A tale proposito l’elaborazione del PTOF, nel rispetto della normativa vigente, diventa un’importante occasione di riflessione della scuola, che nella sua spinta progettuale si basa su un attento esame dei bisogni formativi di ciascun individuo.

Tali orientamenti si traducono nel nostro progetto di inclusione che:

considera il soggetto protagonista del proprio personale processo di crescita;

attiva tutte le possibili opportunità formative, al fine di consentire a ciascun alunno di sviluppare le proprie potenzialità;

garantisce a tutti il pieno esercizio del diritto allo studio, creando i presupposti per il successo scolastico di ciascuno, nel pieno rispetto delle diversità e rispondendo ai bisogni del singolo;

individua strategie e predispone percorsi educativo-didattici, personalizzati ed individualizzati strettamente collegati alle programmazioni di classe;

programma attività che favoriscono la conoscenza di sé, che rafforzino l’autostima e che rendano autonomi nella ricerca di strategie personali di approccio alle conoscenze e al processo di apprendimento;

prevede la strutturazione flessibile dell’organizzazione scolastica, con possibilità di adeguare gli orari alle effettive necessità degli alunni e di predisporre attività che siano significative e che comportino l’adozione di strumenti e metodologie adeguate;

favorisce il raggiungimento della massima autonomia possibile nella sfera personale e sociale;

assicura procedure di valutazione che accompagnino e seguano i percorsi formativi stimolando gli alunni al miglioramento continuo ed utilizzando gli errori come spunti per la ricerca di diverse strategie didattiche.

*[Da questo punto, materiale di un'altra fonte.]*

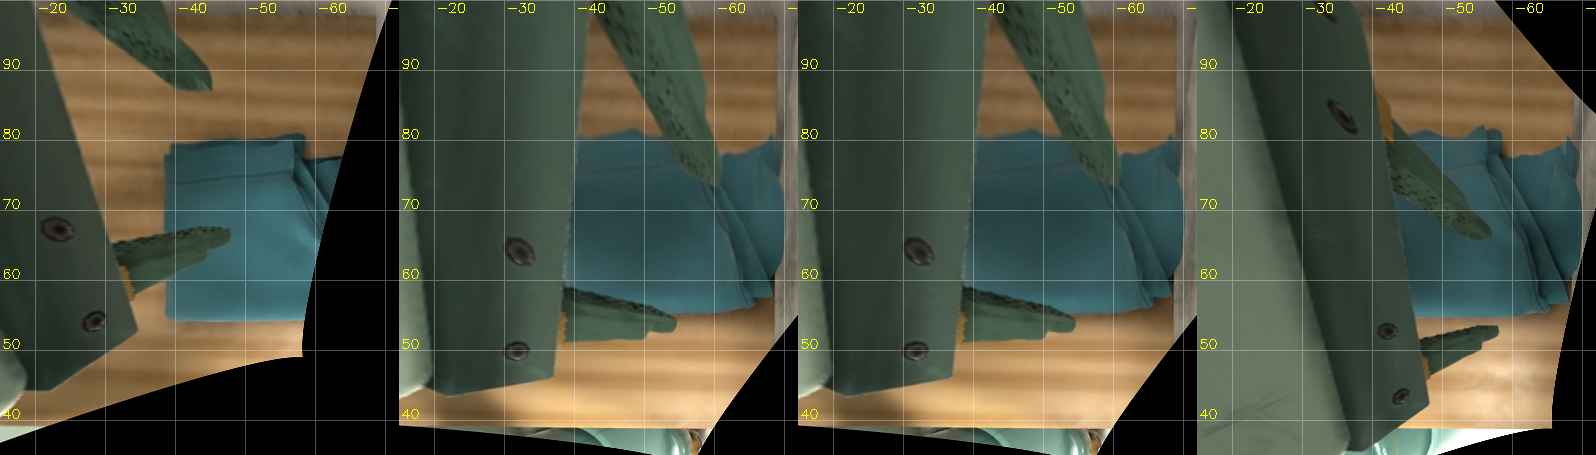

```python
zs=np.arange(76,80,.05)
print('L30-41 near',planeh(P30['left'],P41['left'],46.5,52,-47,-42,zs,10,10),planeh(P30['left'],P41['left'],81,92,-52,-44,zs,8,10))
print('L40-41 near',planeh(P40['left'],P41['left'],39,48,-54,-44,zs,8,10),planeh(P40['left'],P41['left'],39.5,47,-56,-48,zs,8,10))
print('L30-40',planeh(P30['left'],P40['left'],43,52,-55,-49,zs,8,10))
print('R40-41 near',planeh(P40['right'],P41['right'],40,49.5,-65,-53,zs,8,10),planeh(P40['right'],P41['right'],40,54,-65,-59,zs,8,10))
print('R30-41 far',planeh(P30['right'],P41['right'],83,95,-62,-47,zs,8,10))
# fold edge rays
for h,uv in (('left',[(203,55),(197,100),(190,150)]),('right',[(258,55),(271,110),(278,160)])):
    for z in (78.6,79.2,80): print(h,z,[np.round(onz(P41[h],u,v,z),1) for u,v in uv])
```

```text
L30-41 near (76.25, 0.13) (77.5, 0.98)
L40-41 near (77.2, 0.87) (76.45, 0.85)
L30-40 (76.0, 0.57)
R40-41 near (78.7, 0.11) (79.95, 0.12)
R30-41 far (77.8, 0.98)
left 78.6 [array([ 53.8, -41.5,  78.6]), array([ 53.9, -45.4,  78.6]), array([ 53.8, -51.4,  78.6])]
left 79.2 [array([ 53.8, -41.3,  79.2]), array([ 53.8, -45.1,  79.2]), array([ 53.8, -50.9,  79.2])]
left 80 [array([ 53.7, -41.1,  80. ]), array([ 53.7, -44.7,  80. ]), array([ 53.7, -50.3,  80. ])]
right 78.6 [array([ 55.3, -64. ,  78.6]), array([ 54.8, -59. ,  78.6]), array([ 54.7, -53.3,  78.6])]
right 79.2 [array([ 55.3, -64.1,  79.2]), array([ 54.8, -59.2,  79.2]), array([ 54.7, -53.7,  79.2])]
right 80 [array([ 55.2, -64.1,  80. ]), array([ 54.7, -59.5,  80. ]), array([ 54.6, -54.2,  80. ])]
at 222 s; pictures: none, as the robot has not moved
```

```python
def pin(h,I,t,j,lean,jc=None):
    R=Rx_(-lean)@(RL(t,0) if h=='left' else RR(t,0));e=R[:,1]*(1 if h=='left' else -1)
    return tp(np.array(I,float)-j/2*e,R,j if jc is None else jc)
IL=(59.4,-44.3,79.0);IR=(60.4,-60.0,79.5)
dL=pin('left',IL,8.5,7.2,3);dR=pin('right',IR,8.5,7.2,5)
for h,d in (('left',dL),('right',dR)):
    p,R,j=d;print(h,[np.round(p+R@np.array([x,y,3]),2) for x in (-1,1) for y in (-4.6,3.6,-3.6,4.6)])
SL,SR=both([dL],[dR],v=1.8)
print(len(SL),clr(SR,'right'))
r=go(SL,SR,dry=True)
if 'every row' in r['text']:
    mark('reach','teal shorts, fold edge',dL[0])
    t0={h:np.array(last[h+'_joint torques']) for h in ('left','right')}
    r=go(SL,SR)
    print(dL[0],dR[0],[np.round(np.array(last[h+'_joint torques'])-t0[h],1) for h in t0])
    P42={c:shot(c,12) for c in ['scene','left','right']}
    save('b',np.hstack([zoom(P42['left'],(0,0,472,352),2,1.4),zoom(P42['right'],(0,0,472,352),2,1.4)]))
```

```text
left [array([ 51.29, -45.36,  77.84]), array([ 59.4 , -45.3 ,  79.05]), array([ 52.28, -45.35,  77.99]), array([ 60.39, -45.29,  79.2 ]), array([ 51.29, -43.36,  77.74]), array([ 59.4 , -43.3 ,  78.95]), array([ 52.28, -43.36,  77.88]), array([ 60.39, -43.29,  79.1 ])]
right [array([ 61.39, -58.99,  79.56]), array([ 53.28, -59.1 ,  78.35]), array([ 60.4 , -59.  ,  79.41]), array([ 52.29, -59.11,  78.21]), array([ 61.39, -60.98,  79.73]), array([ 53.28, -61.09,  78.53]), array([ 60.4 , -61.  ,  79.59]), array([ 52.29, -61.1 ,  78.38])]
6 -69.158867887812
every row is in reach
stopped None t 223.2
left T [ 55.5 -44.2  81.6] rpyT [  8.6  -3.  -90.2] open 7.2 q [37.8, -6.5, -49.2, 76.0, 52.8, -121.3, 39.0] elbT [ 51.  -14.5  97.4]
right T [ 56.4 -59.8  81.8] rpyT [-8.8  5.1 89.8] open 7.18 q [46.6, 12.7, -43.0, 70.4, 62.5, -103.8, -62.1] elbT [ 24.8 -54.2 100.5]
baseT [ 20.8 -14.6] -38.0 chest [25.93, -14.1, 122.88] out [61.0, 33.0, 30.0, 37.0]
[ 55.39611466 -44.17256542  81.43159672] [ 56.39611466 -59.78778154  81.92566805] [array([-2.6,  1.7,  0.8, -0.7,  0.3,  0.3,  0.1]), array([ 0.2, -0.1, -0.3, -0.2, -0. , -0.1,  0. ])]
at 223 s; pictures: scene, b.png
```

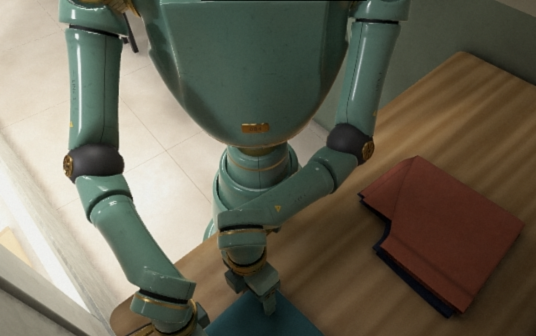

La presenza dell’insegnante di sostegno costituisce uno dei cardini dell’inclusione, risorsa umana e professionale che garantisce condizioni strutturali favorevoli ed apporto di competenze spendibili per l’insegnamento individualizzato, la personalizzazione dei percorsi e delle relazioni educative.

Sono però tutti i docenti della scuola, non soltanto gli insegnati di sostegno, che condividendo la progettualità didattica ed adottando interventi condivisi, concorrono collegialmente alla riuscita del progetto di vita dell’alunno DVA.

L’intento del nostro Istituto è certo una maggiore presa in carico degli alunni diversamente abili ma anche degli studenti con Disturbi Specifici dell’Apprendimento, secondo la normativa vigente, degli alunni stranieri neoarrivati e degli alunni che manifestano un disagio – magari temporaneo – fisico, psicologico, economico o sociale. La nostra scuola si propone di progettare modi nuovi di fare scuola che aiutino ciascuno a scoprire e a far crescere le proprie competenze e capacità. La didattica inclusiva messa in atto determina un miglior inserimento di ogni singolo alunno all’interno della comunità, una partecipazione più attiva e motivata alla vita della scuola, favorendo il successo scolastico e riducendo il disagio emozionale.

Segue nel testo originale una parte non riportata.